Adam’s plane was scheduled to leave Boston at 4:19 and arrive in Philadelphia at 5:46, where he would board a plane to Seattle scheduled to depart at 6:15. His plane actually left the gate in Boston at 4:57 and is now estimated to arrive in Philadelphia about nine minutes after his plane to Seattle is estimated to have left.
Ah, the Internet, generating whole new reasons to worry… I was pretty freaked out too when my plane from Boston was super-late, but as it happened, the plane from Philly (the last one that entire day, incidentally) was delayed enough that I was actually sitting inside it at the gate for another half hour or so before we started taxiing.
The cause of all this chaos? A massive USAir labor walkout.

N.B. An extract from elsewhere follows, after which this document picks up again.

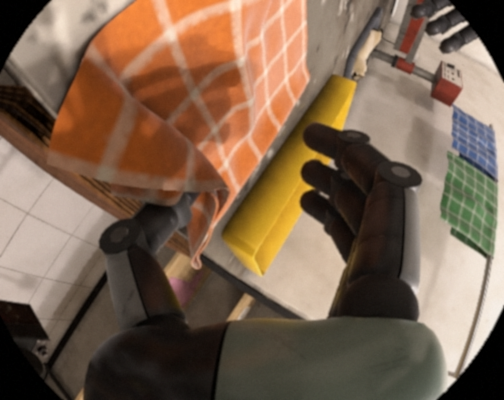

They didn’t post the new estimated departure time for your connecting flight until you’d already been in the air for half an hour. So by that time, I figured you could have: been rerouted via Denver, where there were still two more connecting flights that night to Seattle; been stuck in Philadelphia, where they would either have to put you up in some airport hotel for the night, or where you would be trying to sleep in one of those uncomfortable seats near the gate; or found (as it did happen) that your connecting flight was also delayed at the last minute.

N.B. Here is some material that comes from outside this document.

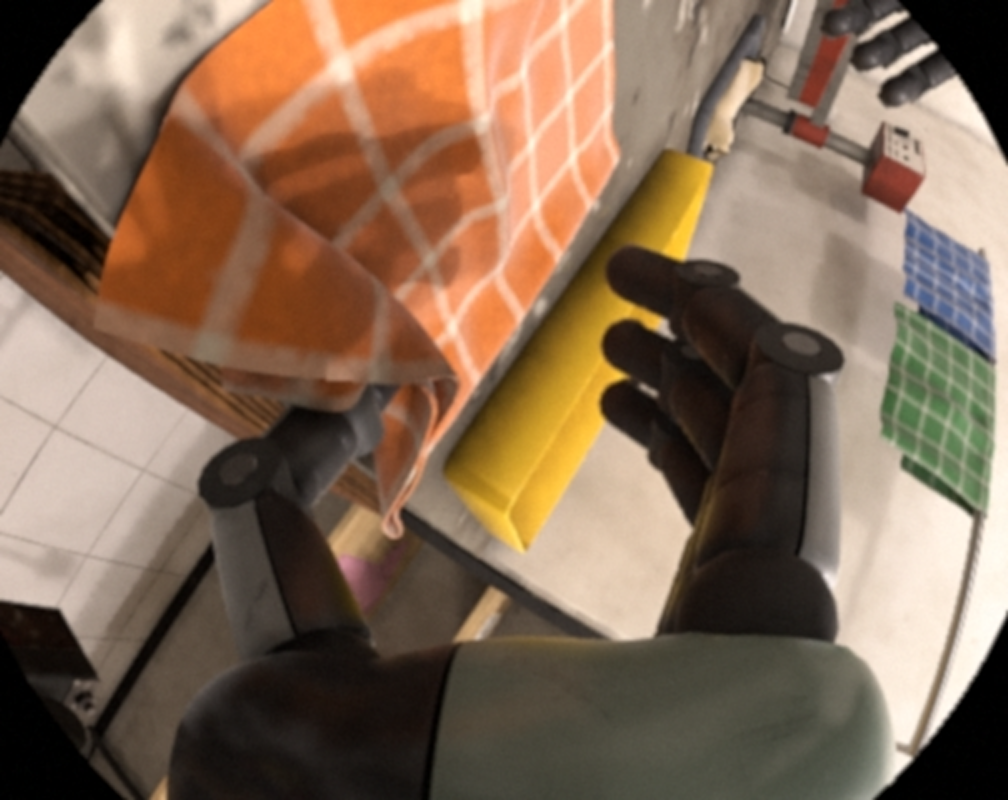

They told us fans observing over the Internet that the problem was in getting the equipment to the gate due to delays in an earlier flight. Nothing at all about *labor*.
I’m glad you got home okay, albeit late.
Well, yes, the problem *was* in getting the equipment to the gate on time. Because they had to scramble to throw together a skeleton crew to fly it there when almost their entire workforce walked out.